There are several other things that brokers can suggest to borrowers to stay on top of costs:
Identify issues early: Overlooked costs at a project's inception can create expensive overruns and lead to construction delays, which seriously hurt project finances. There are tools, however, that can identify future costs.
For example, with a digital grading analysis, the amount of dirt that needs to be moved for a project can be measured accurately ahead of time to help avoid the expensive costs of importing or exporting dirt. Developers can identify and control other major costs early on including utility capacities, street plans and storm- drain requirements.
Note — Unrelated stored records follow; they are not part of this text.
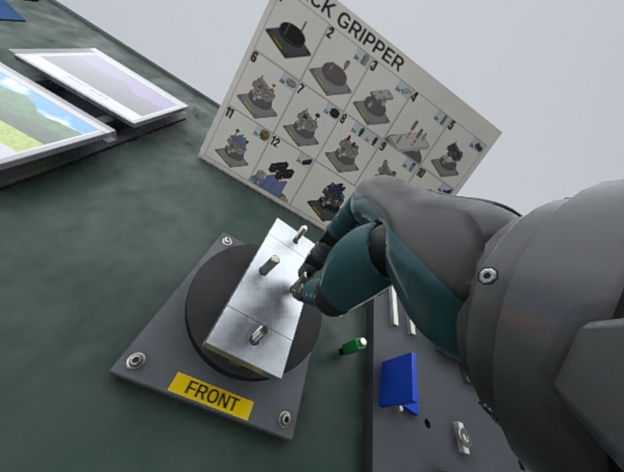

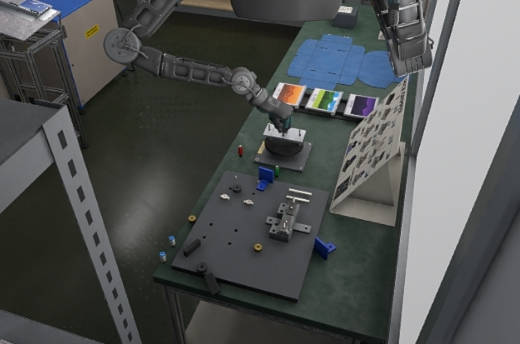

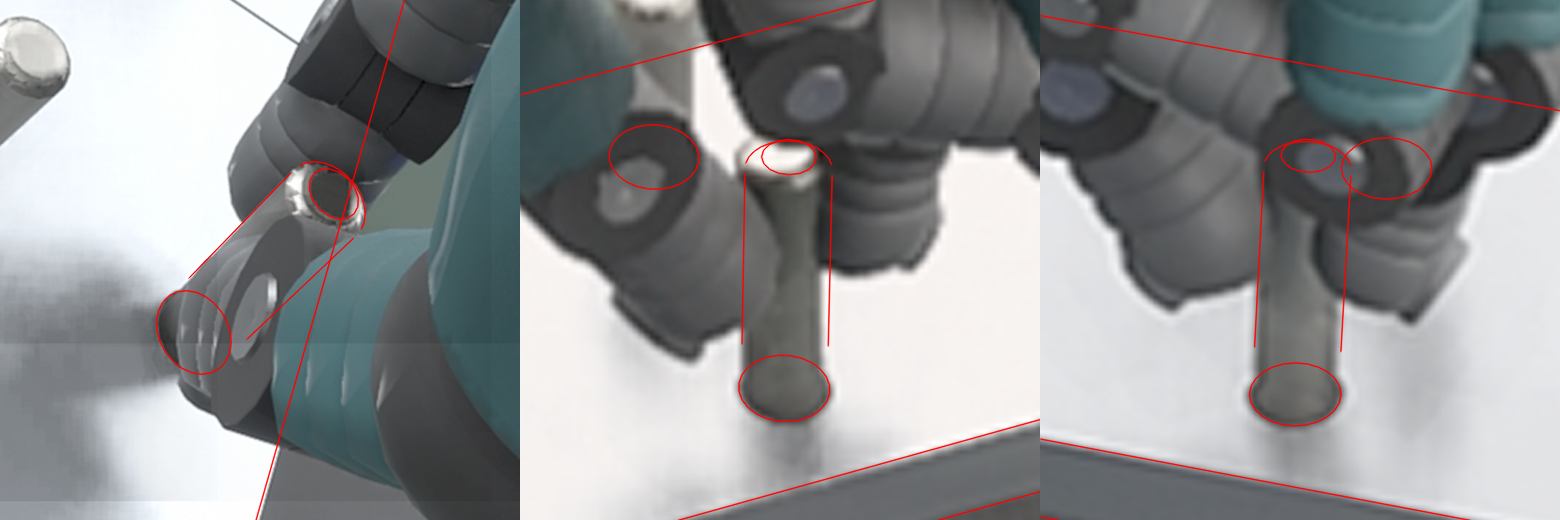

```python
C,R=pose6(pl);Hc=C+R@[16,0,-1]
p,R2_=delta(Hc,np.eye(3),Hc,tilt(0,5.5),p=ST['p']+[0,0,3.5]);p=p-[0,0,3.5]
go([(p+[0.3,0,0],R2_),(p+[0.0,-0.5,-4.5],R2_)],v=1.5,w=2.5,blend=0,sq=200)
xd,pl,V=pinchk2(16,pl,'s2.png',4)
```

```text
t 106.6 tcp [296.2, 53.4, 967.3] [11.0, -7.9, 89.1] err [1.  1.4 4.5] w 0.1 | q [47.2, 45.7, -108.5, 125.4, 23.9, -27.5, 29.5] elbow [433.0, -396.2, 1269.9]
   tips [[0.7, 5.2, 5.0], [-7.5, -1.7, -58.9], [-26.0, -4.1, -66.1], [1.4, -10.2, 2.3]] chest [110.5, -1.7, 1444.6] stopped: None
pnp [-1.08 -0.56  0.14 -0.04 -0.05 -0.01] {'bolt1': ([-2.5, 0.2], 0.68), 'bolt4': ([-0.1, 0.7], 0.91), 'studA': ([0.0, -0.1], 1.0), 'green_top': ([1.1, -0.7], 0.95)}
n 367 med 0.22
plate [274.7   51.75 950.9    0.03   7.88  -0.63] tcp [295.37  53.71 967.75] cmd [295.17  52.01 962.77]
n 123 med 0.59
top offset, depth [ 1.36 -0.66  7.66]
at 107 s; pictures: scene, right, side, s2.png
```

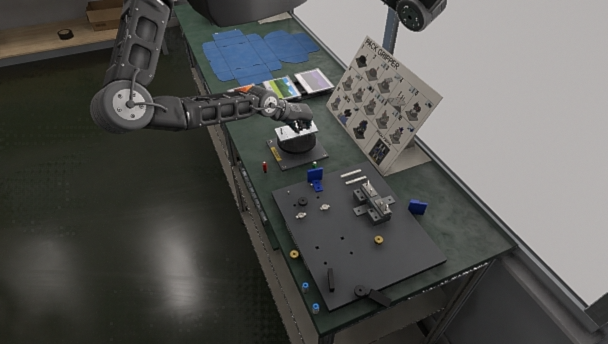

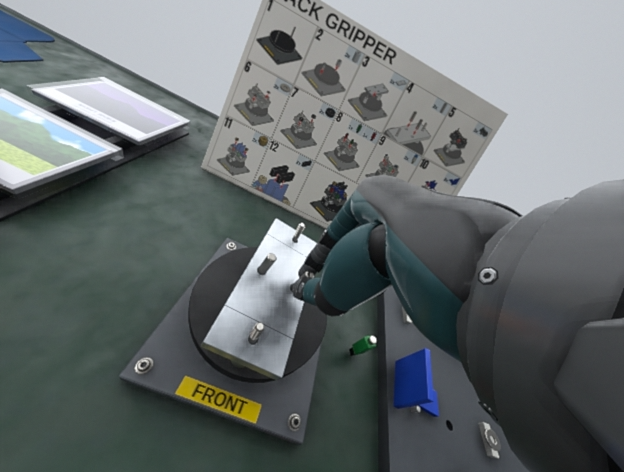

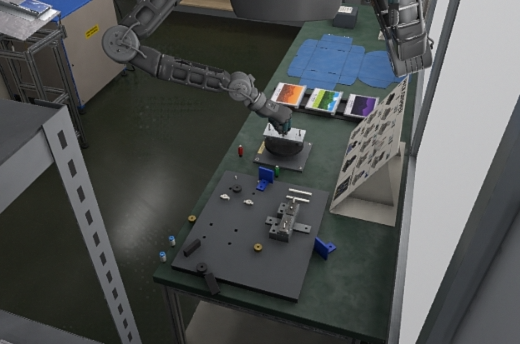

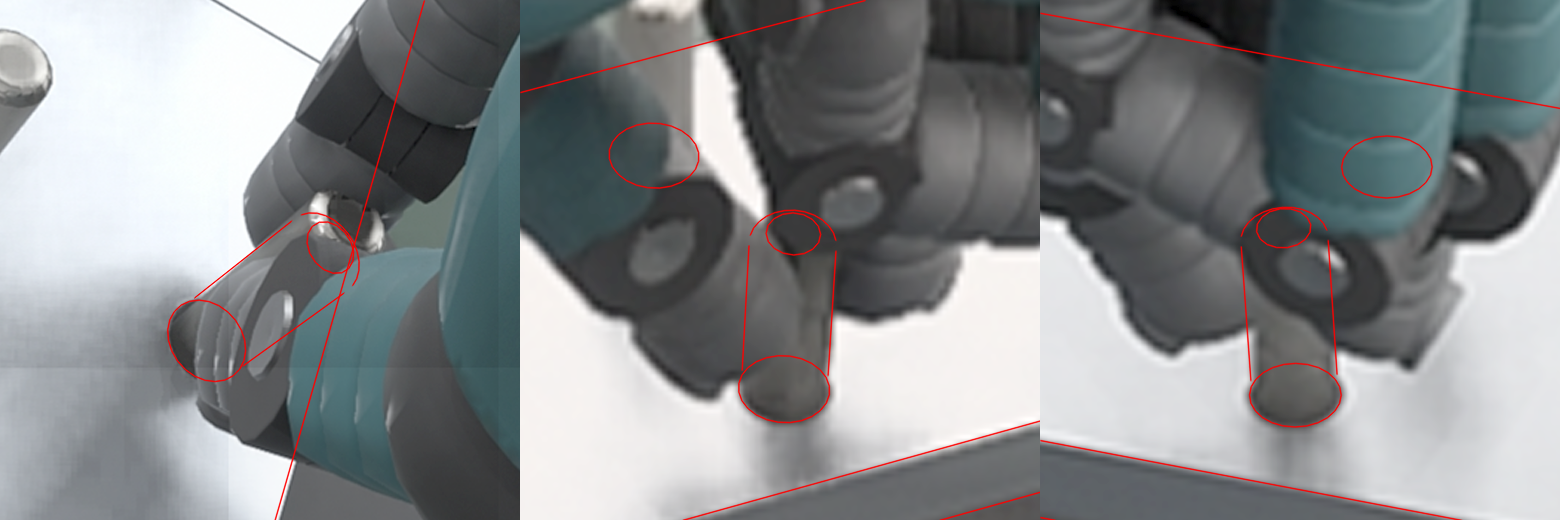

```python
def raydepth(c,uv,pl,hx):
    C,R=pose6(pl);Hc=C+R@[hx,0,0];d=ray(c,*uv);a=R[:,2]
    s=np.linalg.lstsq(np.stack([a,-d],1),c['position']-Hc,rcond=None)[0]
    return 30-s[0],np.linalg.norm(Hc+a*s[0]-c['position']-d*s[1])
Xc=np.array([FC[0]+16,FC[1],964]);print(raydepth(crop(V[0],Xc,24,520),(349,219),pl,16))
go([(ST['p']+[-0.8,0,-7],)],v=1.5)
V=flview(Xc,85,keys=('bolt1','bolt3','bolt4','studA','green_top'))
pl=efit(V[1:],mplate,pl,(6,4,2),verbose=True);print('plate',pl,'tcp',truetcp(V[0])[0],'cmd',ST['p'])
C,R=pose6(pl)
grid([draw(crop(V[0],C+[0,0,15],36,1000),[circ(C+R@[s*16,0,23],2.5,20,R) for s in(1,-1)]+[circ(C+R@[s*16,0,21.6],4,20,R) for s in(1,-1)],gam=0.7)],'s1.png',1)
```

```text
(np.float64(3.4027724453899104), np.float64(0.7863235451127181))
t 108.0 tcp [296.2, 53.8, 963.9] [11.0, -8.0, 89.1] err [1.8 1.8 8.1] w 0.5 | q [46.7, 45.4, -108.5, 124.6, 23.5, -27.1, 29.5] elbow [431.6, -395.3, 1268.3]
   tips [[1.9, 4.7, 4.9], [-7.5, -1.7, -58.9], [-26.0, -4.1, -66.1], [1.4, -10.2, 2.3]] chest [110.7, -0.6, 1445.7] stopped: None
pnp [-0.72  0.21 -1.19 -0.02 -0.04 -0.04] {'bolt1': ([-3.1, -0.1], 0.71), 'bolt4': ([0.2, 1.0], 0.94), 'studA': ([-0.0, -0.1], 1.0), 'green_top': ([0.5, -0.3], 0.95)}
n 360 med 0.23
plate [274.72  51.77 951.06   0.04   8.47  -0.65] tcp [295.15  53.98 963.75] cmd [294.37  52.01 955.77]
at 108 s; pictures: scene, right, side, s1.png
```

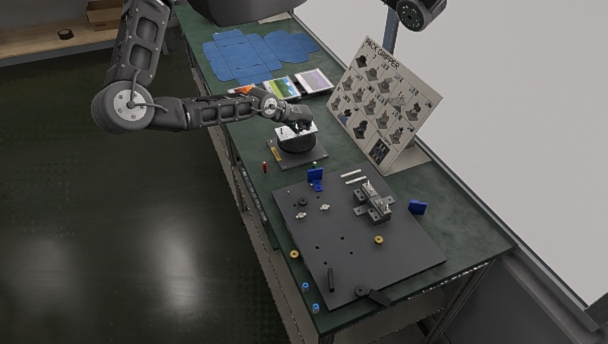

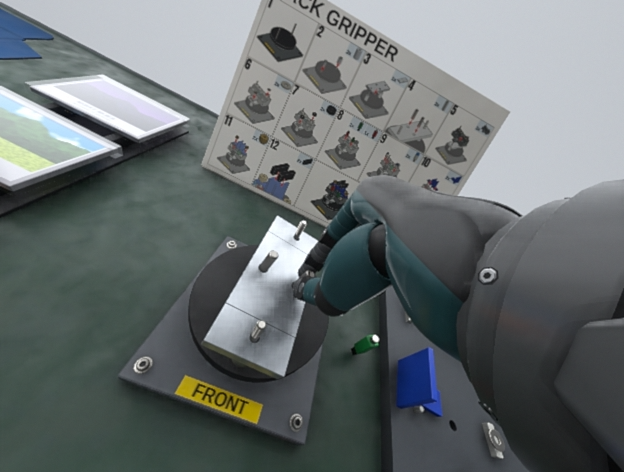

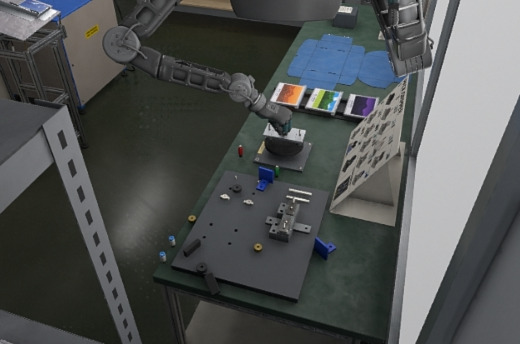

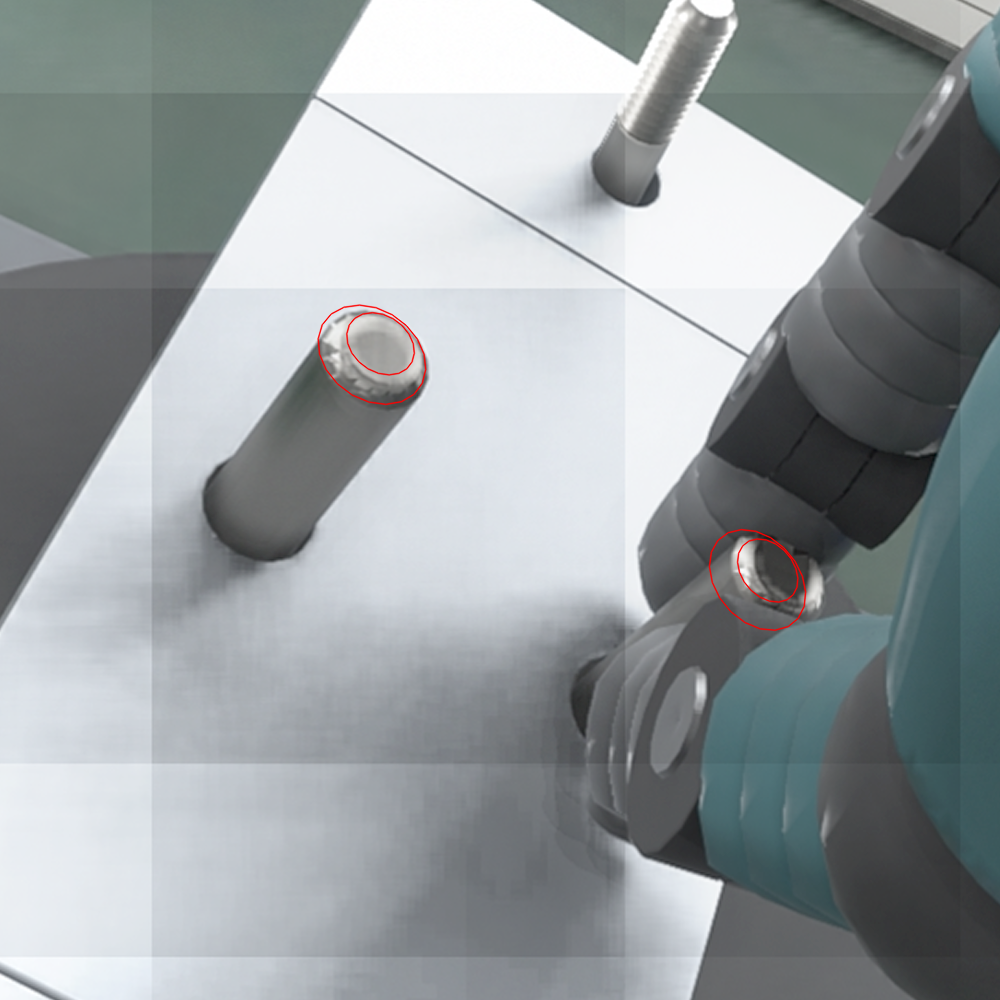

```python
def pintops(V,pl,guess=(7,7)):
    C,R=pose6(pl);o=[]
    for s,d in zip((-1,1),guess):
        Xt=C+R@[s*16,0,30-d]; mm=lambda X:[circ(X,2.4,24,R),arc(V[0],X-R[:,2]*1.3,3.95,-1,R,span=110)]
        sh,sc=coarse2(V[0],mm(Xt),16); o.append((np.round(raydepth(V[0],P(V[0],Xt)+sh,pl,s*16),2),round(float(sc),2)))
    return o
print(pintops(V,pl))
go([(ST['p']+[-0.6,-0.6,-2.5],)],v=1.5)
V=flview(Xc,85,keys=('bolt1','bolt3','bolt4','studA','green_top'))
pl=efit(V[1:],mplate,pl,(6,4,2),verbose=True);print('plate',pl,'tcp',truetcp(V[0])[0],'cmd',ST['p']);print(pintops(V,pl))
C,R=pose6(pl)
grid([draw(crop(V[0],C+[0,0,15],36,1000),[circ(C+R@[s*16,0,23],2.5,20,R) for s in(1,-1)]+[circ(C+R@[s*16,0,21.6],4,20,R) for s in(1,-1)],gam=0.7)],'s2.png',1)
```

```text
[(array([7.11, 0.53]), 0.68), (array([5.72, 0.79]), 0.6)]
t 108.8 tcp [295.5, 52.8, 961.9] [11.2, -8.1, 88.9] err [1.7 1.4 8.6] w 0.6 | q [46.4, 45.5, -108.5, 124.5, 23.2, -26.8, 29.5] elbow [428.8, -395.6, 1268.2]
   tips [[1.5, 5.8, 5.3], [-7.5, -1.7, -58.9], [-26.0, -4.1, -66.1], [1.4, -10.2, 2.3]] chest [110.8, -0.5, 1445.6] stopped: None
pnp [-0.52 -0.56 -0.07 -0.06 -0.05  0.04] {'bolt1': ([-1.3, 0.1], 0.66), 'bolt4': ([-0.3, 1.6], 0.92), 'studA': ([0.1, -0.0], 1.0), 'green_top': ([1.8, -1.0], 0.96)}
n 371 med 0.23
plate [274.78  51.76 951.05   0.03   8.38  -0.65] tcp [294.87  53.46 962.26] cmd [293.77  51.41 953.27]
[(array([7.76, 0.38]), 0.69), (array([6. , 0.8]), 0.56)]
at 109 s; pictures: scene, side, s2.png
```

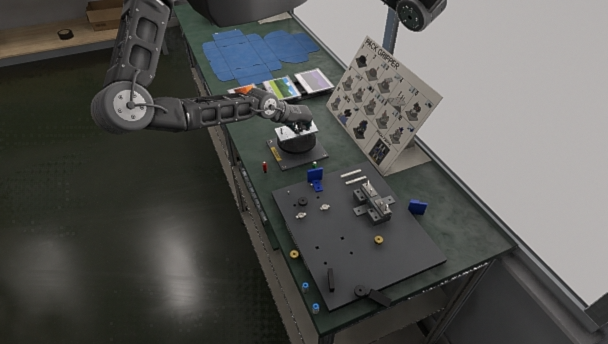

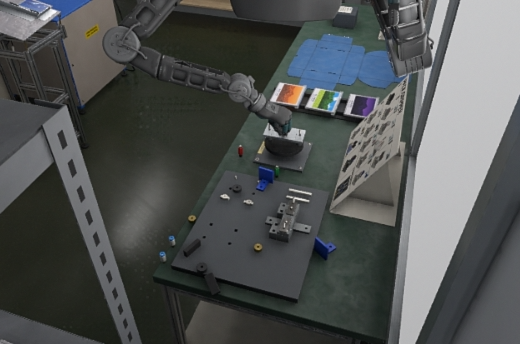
Determine requirement thresholds: By keeping the size of a project in check, brokers can help their clients cut costs. For example, reducing project density can negate the need for construction of a larger road or extra parking. Changes in the development plan can save substantial offsite costs or reduce the need for expensive municipal requirements such as additional parks.
Keep the cost estimate accurate and current: Changes in the plan also change the costs, and that should be reflected in the budget. Prices of raw materials and labor fluctuate and can fall in a declining market. Update budgets monthly or quarterly.
Mitigating financial problems
Unfortunately, even with diligent preparation, developers sometimes encounter problems. Lenders consider the likelihood of these issues when they evaluate loans.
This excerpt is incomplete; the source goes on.